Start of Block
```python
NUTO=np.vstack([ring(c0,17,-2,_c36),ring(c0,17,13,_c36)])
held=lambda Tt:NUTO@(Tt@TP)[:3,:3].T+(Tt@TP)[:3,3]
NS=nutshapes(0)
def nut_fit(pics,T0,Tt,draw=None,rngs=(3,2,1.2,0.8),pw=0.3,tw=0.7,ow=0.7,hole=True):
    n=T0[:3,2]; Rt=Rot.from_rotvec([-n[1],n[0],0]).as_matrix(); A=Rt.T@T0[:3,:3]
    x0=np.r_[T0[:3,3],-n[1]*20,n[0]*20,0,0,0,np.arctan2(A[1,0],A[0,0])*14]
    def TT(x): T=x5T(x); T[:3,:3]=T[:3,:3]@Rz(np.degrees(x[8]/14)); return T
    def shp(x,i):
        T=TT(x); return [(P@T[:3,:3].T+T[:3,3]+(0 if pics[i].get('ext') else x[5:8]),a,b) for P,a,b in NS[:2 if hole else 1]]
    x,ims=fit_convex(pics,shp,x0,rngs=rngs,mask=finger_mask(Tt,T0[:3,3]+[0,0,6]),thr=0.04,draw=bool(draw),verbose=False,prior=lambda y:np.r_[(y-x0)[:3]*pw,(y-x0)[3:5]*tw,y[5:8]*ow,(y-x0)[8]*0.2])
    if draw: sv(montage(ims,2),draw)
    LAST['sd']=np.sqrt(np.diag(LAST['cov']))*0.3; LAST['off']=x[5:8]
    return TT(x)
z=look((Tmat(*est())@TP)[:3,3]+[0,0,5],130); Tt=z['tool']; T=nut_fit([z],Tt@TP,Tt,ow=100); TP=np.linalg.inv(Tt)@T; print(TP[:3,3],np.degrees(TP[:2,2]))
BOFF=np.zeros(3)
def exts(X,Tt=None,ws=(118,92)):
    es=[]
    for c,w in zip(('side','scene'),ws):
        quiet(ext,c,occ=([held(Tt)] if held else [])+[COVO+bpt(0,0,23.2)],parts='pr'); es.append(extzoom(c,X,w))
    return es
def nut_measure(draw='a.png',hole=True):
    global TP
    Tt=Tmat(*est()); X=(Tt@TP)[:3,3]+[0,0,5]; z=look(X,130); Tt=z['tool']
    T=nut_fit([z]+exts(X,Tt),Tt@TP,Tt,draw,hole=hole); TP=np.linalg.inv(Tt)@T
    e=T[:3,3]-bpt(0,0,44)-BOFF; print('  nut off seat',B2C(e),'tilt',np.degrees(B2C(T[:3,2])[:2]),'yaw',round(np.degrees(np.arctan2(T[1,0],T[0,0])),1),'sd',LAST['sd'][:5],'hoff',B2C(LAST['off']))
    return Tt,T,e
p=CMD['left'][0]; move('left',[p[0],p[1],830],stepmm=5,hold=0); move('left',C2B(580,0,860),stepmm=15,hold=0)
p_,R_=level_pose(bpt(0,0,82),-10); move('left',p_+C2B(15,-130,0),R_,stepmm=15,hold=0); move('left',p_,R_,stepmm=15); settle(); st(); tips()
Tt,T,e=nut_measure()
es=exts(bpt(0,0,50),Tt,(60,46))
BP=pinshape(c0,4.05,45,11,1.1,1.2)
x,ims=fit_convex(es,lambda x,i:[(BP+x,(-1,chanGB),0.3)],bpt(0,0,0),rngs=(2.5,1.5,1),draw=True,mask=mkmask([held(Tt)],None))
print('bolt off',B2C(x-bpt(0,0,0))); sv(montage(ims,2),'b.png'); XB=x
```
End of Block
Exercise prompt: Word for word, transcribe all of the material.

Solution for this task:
```python
NUTO=np.vstack([ring(c0,17,-2,_c36),ring(c0,17,13,_c36)])
held=lambda Tt:NUTO@(Tt@TP)[:3,:3].T+(Tt@TP)[:3,3]
NS=nutshapes(0)
def nut_fit(pics,T0,Tt,draw=None,rngs=(3,2,1.2,0.8),pw=0.3,tw=0.7,ow=0.7,hole=True):
    n=T0[:3,2]; Rt=Rot.from_rotvec([-n[1],n[0],0]).as_matrix(); A=Rt.T@T0[:3,:3]
    x0=np.r_[T0[:3,3],-n[1]*20,n[0]*20,0,0,0,np.arctan2(A[1,0],A[0,0])*14]
    def TT(x): T=x5T(x); T[:3,:3]=T[:3,:3]@Rz(np.degrees(x[8]/14)); return T
    def shp(x,i):
        T=TT(x); return [(P@T[:3,:3].T+T[:3,3]+(0 if pics[i].get('ext') else x[5:8]),a,b) for P,a,b in NS[:2 if hole else 1]]
    x,ims=fit_convex(pics,shp,x0,rngs=rngs,mask=finger_mask(Tt,T0[:3,3]+[0,0,6]),thr=0.04,draw=bool(draw),verbose=False,prior=lambda y:np.r_[(y-x0)[:3]*pw,(y-x0)[3:5]*tw,y[5:8]*ow,(y-x0)[8]*0.2])
    if draw: sv(montage(ims,2),draw)
    LAST['sd']=np.sqrt(np.diag(LAST['cov']))*0.3; LAST['off']=x[5:8]
    return TT(x)
z=look((Tmat(*est())@TP)[:3,3]+[0,0,5],130); Tt=z['tool']; T=nut_fit([z],Tt@TP,Tt,ow=100); TP=np.linalg.inv(Tt)@T; print(TP[:3,3],np.degrees(TP[:2,2]))
BOFF=np.zeros(3)
def exts(X,Tt=None,ws=(118,92)):
    es=[]
    for c,w in zip(('side','scene'),ws):
        quiet(ext,c,occ=([held(Tt)] if held else [])+[COVO+bpt(0,0,23.2)],parts='pr'); es.append(extzoom(c,X,w))
    return es
def nut_measure(draw='a.png',hole=True):
    global TP
    Tt=Tmat(*est()); X=(Tt@TP)[:3,3]+[0,0,5]; z=look(X,130); Tt=z['tool']
    T=nut_fit([z]+exts(X,Tt),Tt@TP,Tt,draw,hole=hole); TP=np.linalg.inv(Tt)@T
    e=T[:3,3]-bpt(0,0,44)-BOFF; print('  nut off seat',B2C(e),'tilt',np.degrees(B2C(T[:3,2])[:2]),'yaw',round(np.degrees(np.arctan2(T[1,0],T[0,0])),1),'sd',LAST['sd'][:5],'hoff',B2C(LAST['off']))
    return Tt,T,e
p=CMD['left'][0]; move('left',[p[0],p[1],830],stepmm=5,hold=0); move('left',C2B(580,0,860),stepmm=15,hold=0)
p_,R_=level_pose(bpt(0,0,82),-10); move('left',p_+C2B(15,-130,0),R_,stepmm=15,hold=0); move('left',p_,R_,stepmm=15); settle(); st(); tips()
Tt,T,e=nut_measure()
es=exts(bpt(0,0,50),Tt,(60,46))
BP=pinshape(c0,4.05,45,11,1.1,1.2)
x,ims=fit_convex(es,lambda x,i:[(BP+x,(-1,chanGB),0.3)],bpt(0,0,0),rngs=(2.5,1.5,1),draw=True,mask=mkmask([held(Tt)],None))
print('bolt off',B2C(x-bpt(0,0,0))); sv(montage(ims,2),'b.png'); XB=x
```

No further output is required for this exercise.